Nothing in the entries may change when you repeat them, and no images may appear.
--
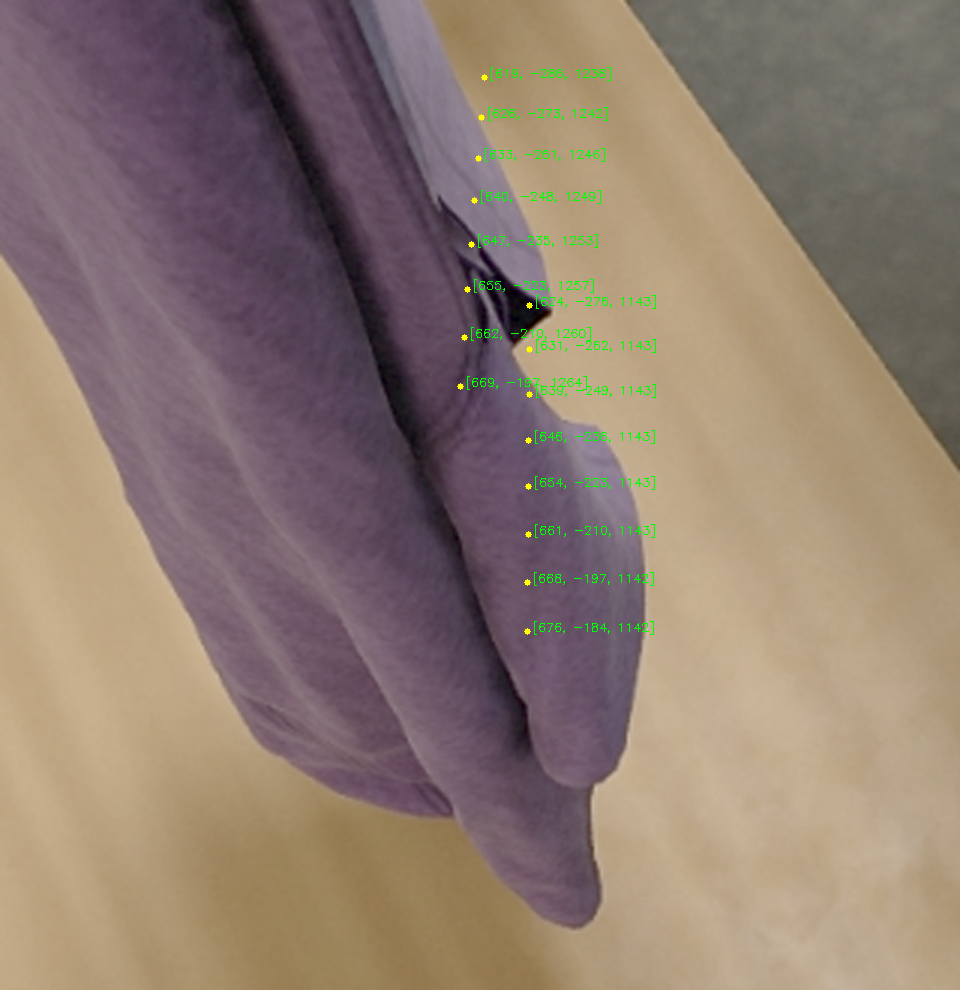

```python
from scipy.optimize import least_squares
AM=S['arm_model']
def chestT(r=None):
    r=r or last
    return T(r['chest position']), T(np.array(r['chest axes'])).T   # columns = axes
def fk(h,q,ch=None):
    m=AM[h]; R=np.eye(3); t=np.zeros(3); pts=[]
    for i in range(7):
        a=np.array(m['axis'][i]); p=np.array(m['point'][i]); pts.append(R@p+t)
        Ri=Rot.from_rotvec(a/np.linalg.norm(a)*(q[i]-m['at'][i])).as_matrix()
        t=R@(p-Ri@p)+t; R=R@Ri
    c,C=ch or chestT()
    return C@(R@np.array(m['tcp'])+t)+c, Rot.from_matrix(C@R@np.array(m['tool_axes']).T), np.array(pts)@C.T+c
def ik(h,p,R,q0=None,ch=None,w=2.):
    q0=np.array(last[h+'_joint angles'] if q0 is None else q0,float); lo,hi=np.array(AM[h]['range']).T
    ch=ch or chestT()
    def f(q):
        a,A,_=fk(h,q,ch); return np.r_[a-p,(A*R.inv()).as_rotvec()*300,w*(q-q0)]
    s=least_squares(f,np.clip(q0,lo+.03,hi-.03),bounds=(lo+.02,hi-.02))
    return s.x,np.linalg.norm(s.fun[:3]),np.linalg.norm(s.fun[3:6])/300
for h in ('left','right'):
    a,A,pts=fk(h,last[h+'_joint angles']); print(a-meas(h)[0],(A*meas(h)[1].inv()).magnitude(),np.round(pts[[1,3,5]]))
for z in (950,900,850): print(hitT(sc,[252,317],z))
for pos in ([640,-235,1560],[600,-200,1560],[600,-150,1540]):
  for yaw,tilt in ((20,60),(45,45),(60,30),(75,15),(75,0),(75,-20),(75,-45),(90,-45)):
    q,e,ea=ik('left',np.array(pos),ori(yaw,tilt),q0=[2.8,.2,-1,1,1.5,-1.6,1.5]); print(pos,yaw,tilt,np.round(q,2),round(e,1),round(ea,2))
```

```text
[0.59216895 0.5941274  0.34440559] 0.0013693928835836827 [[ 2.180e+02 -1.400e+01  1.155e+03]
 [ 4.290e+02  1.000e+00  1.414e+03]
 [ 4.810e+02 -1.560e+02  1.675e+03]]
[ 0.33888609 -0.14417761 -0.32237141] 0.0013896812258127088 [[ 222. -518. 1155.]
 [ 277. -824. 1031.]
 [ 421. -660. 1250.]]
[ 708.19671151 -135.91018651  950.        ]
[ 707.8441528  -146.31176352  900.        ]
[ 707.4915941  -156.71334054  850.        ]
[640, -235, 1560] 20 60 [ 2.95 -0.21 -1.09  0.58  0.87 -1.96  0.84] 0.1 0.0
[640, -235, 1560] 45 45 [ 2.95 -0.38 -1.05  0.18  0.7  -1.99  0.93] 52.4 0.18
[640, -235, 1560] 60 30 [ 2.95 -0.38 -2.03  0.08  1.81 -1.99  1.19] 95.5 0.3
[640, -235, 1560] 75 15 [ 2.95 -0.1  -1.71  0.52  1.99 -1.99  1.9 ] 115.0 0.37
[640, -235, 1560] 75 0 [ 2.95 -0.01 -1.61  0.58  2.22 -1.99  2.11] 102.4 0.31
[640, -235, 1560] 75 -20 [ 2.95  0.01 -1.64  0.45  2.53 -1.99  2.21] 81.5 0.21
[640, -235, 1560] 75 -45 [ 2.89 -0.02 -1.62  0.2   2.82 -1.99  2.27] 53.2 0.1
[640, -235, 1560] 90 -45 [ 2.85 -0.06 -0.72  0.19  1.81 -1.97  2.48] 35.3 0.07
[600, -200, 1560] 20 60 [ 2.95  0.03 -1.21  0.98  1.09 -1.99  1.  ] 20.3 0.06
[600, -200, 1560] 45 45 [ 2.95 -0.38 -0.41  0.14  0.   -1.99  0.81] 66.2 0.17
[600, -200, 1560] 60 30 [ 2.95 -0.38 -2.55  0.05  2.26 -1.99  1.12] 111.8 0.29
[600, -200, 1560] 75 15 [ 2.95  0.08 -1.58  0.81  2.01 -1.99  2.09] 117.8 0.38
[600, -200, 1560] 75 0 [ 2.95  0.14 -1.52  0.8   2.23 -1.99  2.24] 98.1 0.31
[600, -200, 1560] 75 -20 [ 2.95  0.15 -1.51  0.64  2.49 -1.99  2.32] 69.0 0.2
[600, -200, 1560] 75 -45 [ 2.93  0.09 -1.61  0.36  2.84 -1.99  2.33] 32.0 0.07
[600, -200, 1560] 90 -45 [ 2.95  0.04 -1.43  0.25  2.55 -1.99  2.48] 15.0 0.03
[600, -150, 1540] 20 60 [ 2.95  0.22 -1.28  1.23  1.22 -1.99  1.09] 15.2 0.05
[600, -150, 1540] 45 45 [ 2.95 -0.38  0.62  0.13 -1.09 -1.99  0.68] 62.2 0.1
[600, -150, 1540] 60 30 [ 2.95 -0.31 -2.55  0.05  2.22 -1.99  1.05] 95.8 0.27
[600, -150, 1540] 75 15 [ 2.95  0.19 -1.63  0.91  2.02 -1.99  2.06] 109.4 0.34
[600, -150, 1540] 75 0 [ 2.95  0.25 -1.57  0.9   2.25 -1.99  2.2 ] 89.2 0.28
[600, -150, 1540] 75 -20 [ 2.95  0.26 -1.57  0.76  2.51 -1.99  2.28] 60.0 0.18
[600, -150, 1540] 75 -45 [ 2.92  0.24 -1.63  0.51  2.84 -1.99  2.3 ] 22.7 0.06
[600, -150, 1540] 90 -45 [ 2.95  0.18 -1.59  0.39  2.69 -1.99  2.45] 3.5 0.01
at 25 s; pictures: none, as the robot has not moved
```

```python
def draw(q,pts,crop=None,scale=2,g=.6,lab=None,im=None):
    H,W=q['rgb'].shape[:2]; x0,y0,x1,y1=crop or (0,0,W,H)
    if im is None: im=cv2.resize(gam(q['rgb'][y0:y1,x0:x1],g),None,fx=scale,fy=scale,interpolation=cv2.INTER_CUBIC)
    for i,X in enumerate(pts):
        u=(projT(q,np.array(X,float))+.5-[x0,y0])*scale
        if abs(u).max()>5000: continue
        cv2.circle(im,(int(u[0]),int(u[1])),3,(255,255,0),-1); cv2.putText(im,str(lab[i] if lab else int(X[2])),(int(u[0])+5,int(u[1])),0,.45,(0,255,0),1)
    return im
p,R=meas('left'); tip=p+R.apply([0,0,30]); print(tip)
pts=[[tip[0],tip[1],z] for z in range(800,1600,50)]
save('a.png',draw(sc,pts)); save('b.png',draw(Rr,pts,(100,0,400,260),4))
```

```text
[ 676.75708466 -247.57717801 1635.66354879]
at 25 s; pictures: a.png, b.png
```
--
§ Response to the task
```python
from scipy.optimize import least_squares
AM=S['arm_model']
def chestT(r=None):
    r=r or last
    return T(r['chest position']), T(np.array(r['chest axes'])).T   # columns = axes
def fk(h,q,ch=None):
    m=AM[h]; R=np.eye(3); t=np.zeros(3); pts=[]
    for i in range(7):
        a=np.array(m['axis'][i]); p=np.array(m['point'][i]); pts.append(R@p+t)
        Ri=Rot.from_rotvec(a/np.linalg.norm(a)*(q[i]-m['at'][i])).as_matrix()
        t=R@(p-Ri@p)+t; R=R@Ri
    c,C=ch or chestT()
    return C@(R@np.array(m['tcp'])+t)+c, Rot.from_matrix(C@R@np.array(m['tool_axes']).T), np.array(pts)@C.T+c
def ik(h,p,R,q0=None,ch=None,w=2.):
    q0=np.array(last[h+'_joint angles'] if q0 is None else q0,float); lo,hi=np.array(AM[h]['range']).T
    ch=ch or chestT()
    def f(q):
        a,A,_=fk(h,q,ch); return np.r_[a-p,(A*R.inv()).as_rotvec()*300,w*(q-q0)]
    s=least_squares(f,np.clip(q0,lo+.03,hi-.03),bounds=(lo+.02,hi-.02))
    return s.x,np.linalg.norm(s.fun[:3]),np.linalg.norm(s.fun[3:6])/300
for h in ('left','right'):
    a,A,pts=fk(h,last[h+'_joint angles']); print(a-meas(h)[0],(A*meas(h)[1].inv()).magnitude(),np.round(pts[[1,3,5]]))
for z in (950,900,850): print(hitT(sc,[252,317],z))
for pos in ([640,-235,1560],[600,-200,1560],[600,-150,1540]):
  for yaw,tilt in ((20,60),(45,45),(60,30),(75,15),(75,0),(75,-20),(75,-45),(90,-45)):
    q,e,ea=ik('left',np.array(pos),ori(yaw,tilt),q0=[2.8,.2,-1,1,1.5,-1.6,1.5]); print(pos,yaw,tilt,np.round(q,2),round(e,1),round(ea,2))
```

```text
[0.59216895 0.5941274  0.34440559] 0.0013693928835836827 [[ 2.180e+02 -1.400e+01  1.155e+03]
 [ 4.290e+02  1.000e+00  1.414e+03]
 [ 4.810e+02 -1.560e+02  1.675e+03]]
[ 0.33888609 -0.14417761 -0.32237141] 0.0013896812258127088 [[ 222. -518. 1155.]
 [ 277. -824. 1031.]
 [ 421. -660. 1250.]]
[ 708.19671151 -135.91018651  950.        ]
[ 707.8441528  -146.31176352  900.        ]
[ 707.4915941  -156.71334054  850.        ]
[640, -235, 1560] 20 60 [ 2.95 -0.21 -1.09  0.58  0.87 -1.96  0.84] 0.1 0.0
[640, -235, 1560] 45 45 [ 2.95 -0.38 -1.05  0.18  0.7  -1.99  0.93] 52.4 0.18
[640, -235, 1560] 60 30 [ 2.95 -0.38 -2.03  0.08  1.81 -1.99  1.19] 95.5 0.3
[640, -235, 1560] 75 15 [ 2.95 -0.1  -1.71  0.52  1.99 -1.99  1.9 ] 115.0 0.37
[640, -235, 1560] 75 0 [ 2.95 -0.01 -1.61  0.58  2.22 -1.99  2.11] 102.4 0.31
[640, -235, 1560] 75 -20 [ 2.95  0.01 -1.64  0.45  2.53 -1.99  2.21] 81.5 0.21
[640, -235, 1560] 75 -45 [ 2.89 -0.02 -1.62  0.2   2.82 -1.99  2.27] 53.2 0.1
[640, -235, 1560] 90 -45 [ 2.85 -0.06 -0.72  0.19  1.81 -1.97  2.48] 35.3 0.07
[600, -200, 1560] 20 60 [ 2.95  0.03 -1.21  0.98  1.09 -1.99  1.  ] 20.3 0.06
[600, -200, 1560] 45 45 [ 2.95 -0.38 -0.41  0.14  0.   -1.99  0.81] 66.2 0.17
[600, -200, 1560] 60 30 [ 2.95 -0.38 -2.55  0.05  2.26 -1.99  1.12] 111.8 0.29
[600, -200, 1560] 75 15 [ 2.95  0.08 -1.58  0.81  2.01 -1.99  2.09] 117.8 0.38
[600, -200, 1560] 75 0 [ 2.95  0.14 -1.52  0.8   2.23 -1.99  2.24] 98.1 0.31
[600, -200, 1560] 75 -20 [ 2.95  0.15 -1.51  0.64  2.49 -1.99  2.32] 69.0 0.2
[600, -200, 1560] 75 -45 [ 2.93  0.09 -1.61  0.36  2.84 -1.99  2.33] 32.0 0.07
[600, -200, 1560] 90 -45 [ 2.95  0.04 -1.43  0.25  2.55 -1.99  2.48] 15.0 0.03
[600, -150, 1540] 20 60 [ 2.95  0.22 -1.28  1.23  1.22 -1.99  1.09] 15.2 0.05
[600, -150, 1540] 45 45 [ 2.95 -0.38  0.62  0.13 -1.09 -1.99  0.68] 62.2 0.1
[600, -150, 1540] 60 30 [ 2.95 -0.31 -2.55  0.05  2.22 -1.99  1.05] 95.8 0.27
[600, -150, 1540] 75 15 [ 2.95  0.19 -1.63  0.91  2.02 -1.99  2.06] 109.4 0.34
[600, -150, 1540] 75 0 [ 2.95  0.25 -1.57  0.9   2.25 -1.99  2.2 ] 89.2 0.28
[600, -150, 1540] 75 -20 [ 2.95  0.26 -1.57  0.76  2.51 -1.99  2.28] 60.0 0.18
[600, -150, 1540] 75 -45 [ 2.92  0.24 -1.63  0.51  2.84 -1.99  2.3 ] 22.7 0.06
[600, -150, 1540] 90 -45 [ 2.95  0.18 -1.59  0.39  2.69 -1.99  2.45] 3.5 0.01
at 25 s; pictures: none, as the robot has not moved
```

```python
def draw(q,pts,crop=None,scale=2,g=.6,lab=None,im=None):
    H,W=q['rgb'].shape[:2]; x0,y0,x1,y1=crop or (0,0,W,H)
    if im is None: im=cv2.resize(gam(q['rgb'][y0:y1,x0:x1],g),None,fx=scale,fy=scale,interpolation=cv2.INTER_CUBIC)
    for i,X in enumerate(pts):
        u=(projT(q,np.array(X,float))+.5-[x0,y0])*scale
        if abs(u).max()>5000: continue
        cv2.circle(im,(int(u[0]),int(u[1])),3,(255,255,0),-1); cv2.putText(im,str(lab[i] if lab else int(X[2])),(int(u[0])+5,int(u[1])),0,.45,(0,255,0),1)
    return im
p,R=meas('left'); tip=p+R.apply([0,0,30]); print(tip)
pts=[[tip[0],tip[1],z] for z in range(800,1600,50)]
save('a.png',draw(sc,pts)); save('b.png',draw(Rr,pts,(100,0,400,260),4))
```

```text
[ 676.75708466 -247.57717801 1635.66354879]
at 25 s; pictures: a.png, b.png
```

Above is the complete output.